Kuziel v. Pet Fair, Inc.

Opinion by

Judge PIERCE.*

In this workers’ compensation action, Dana Kuziel (claimant) seeks review of the final order issued by the Industrial Claim Appeals Office (Panel) which upheld the order of the Administrative Law Judge (ALJ) denying her claim to additional permanent partial disability (PPD) benefits. We affirm.

Claimant sustained a work-related injury to her knee in June 1992. A physician performing a division-sponsored independent medical examination (IME) placed claimant at maximum medical improvement (MMI) on December 28, 1993, and assigned her a 47% lower extremity rating. The 47% scheduled impairment rating converted to a whole-person impairment rating of 19%.

In a subsequent order, the ALJ determined that claimant also suffered from reflex sympathetic dystrophy (RSD) resulting in a functional impairment of the whole person which, accordingly, required that she be compensated consistent with the 19% whole-person impairment rating. However, the insurer, Colorado Compensation Insurance Authority (CCIA), continued to pay claimant according to the 47% scheduled rating which provided slightly more benefits than she would have received under her whole-person impairment rating.

Thereafter, claimant’s condition worsened. She petitioned for a reopening, which was granted on January 20, 1995. The ALJ also reinstated temporary total disability benefits beginning August 23,1994.

Claimant’s treating physician then placed her at MMI on April 21,1995. The physician further determined that claimant had never suffered from RSD and that, consequently, the appropriate impairment rating for her condition was 10% of the whole person.

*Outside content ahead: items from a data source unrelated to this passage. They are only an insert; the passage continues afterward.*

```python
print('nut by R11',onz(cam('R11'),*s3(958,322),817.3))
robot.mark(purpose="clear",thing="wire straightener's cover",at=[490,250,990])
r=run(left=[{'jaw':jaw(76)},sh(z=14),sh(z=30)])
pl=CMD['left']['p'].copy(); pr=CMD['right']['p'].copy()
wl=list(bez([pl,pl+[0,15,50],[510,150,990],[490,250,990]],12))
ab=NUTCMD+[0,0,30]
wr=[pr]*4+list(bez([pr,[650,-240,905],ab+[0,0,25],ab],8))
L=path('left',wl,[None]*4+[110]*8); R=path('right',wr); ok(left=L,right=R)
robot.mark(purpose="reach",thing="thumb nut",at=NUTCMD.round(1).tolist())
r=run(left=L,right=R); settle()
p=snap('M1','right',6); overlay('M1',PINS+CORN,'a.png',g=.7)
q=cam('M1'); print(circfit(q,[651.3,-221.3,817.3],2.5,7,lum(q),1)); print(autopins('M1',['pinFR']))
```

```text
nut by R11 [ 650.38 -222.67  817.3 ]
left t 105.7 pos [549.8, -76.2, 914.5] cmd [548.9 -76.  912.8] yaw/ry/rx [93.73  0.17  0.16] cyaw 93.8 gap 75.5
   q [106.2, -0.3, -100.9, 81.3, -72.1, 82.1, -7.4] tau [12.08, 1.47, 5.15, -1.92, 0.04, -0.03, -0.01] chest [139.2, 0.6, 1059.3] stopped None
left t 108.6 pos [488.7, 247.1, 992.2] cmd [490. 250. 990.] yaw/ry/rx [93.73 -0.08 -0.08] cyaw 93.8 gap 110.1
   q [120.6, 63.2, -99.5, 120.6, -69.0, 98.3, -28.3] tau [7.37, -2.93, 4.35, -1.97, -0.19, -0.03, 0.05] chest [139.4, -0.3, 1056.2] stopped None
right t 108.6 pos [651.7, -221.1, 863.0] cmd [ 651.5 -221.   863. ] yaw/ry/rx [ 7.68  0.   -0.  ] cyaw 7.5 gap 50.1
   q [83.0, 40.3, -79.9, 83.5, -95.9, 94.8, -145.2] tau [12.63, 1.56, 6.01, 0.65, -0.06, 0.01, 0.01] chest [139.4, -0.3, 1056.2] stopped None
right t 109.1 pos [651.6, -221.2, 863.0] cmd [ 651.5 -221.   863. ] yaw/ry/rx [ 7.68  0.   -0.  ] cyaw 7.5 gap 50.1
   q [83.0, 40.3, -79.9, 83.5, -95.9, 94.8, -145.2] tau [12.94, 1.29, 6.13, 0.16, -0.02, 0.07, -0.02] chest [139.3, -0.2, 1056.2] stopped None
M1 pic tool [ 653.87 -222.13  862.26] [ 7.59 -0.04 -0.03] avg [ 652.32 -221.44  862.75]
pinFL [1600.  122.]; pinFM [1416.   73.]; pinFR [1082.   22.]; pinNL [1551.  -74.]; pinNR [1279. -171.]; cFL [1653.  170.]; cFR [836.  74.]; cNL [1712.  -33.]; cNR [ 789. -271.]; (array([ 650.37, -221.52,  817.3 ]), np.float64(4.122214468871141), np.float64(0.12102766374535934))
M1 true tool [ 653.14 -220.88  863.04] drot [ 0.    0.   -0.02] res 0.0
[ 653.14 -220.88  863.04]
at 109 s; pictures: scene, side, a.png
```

In the order now on review, the ALJ found that claimant’s total award of benefits including PPD benefits calculated pursuant to a 10% whole-person rating should equal $19,-319.32. The ALJ also determined that CCIA had already paid claimant $19,850.45 and that, although it could not recover its overpayment, it owed no additional benefits. The Panel affirmed.

I.

In this appeal, claimant again contends that she is entitled to recover 8.37% of the disability adjudicated in the initial order and which was unpaid because the case was reopened for redetermination of her disability status. We disagree.

*105Section 8-43-303(1), C.R.S. (1996 Cum. Supp.) provides that if an award is reopened because of an error, a mistake, or as in this case, a change in condition, “compensation and medical benefits previously ordered may be ended, diminished, maintained, or increased.” Section 8-43-303(1), however, precludes any such reopening from affecting “the earlier award as to moneys already paid.”

The purpose of reopening claims where there has been a change in condition is to permit an equitable adjustment to the award to reflect such changes. Ward v. Ward, 928 P.2d 739 (Colo.App.1996). This remedial purpose is designed to, ensure that the injured claimant obtains adequate compensation for his or her injuries. Consequently, the reopening statute does not bar findings as to either a change in the time of a disability or a change in the extent of the disability from that originally found. Morrison v. Clayton Coal Co., 116 Colo. 501, 181 P.2d 1011 (1947) (discussing predecessor statute).

A subsequent award will affect an earlier award as to moneys already paid only if the claimant is required actually to pay back moneys from the initial award. See Cody v. Industrial Claim Appeals Office, 940 P.2d 1042 (Colo.App.1996).

Here, once the ALJ reopened the claim, claimant’s degree of medical impairment could be redetermined and her PPD benefits adjusted accordingly. See Morrison v. Clayton Coal Co., supra. Claimant argues, however, that by crediting CCIA with the amounts it had paid under the first award towards the benefits owed under the second award, she essentially received nothing for her disability during the period preceding the reopening of her claim. Such a rationale disregards the express power granted in § 8-43-303(1) to diminish benefits previously ordered where such an adjustment would be appropriate.

Consequently, we agree with the Panel that the reduction in claimant’s overall award from that originally ordered violated no statutory prohibition. Rather, we find that the reduction of benefits in light of claimant’s improved condition exemplifies the type of equitable adjustment contemplated by the reopening statute. Therefore, the ALJ did not err in holding that CCIA owed claimant no additional benefits.

II.

Claimant next contends that the ALJ and the panel erred when they calculated benefits for her second impairment according to her whole-person impairment rather than the equivalent rating under the schedule of injuries. We again disagree.

The issue was not asserted before the ALJ or included in the application for hearing even though payments were being made based oh the treating physician’s whole person rating at that time. Thus, this contention has been waived and we need not consider it. Lewis v. Scientific Supply Co., 897 P.2d 905 (Colo.App.1995) (failure to raise an issue before the ALJ will preclude consideration of that issue by the court on review).

Order affirmed.

RULAND and TAUBMAN, JJ., concur.

Sitting by assignment of the Chief Justice under provisions of the Colo. Const, art. VI, Sec. 5(3), and § 24-51-1105, C.R.S. (1996 Cum.Supp.).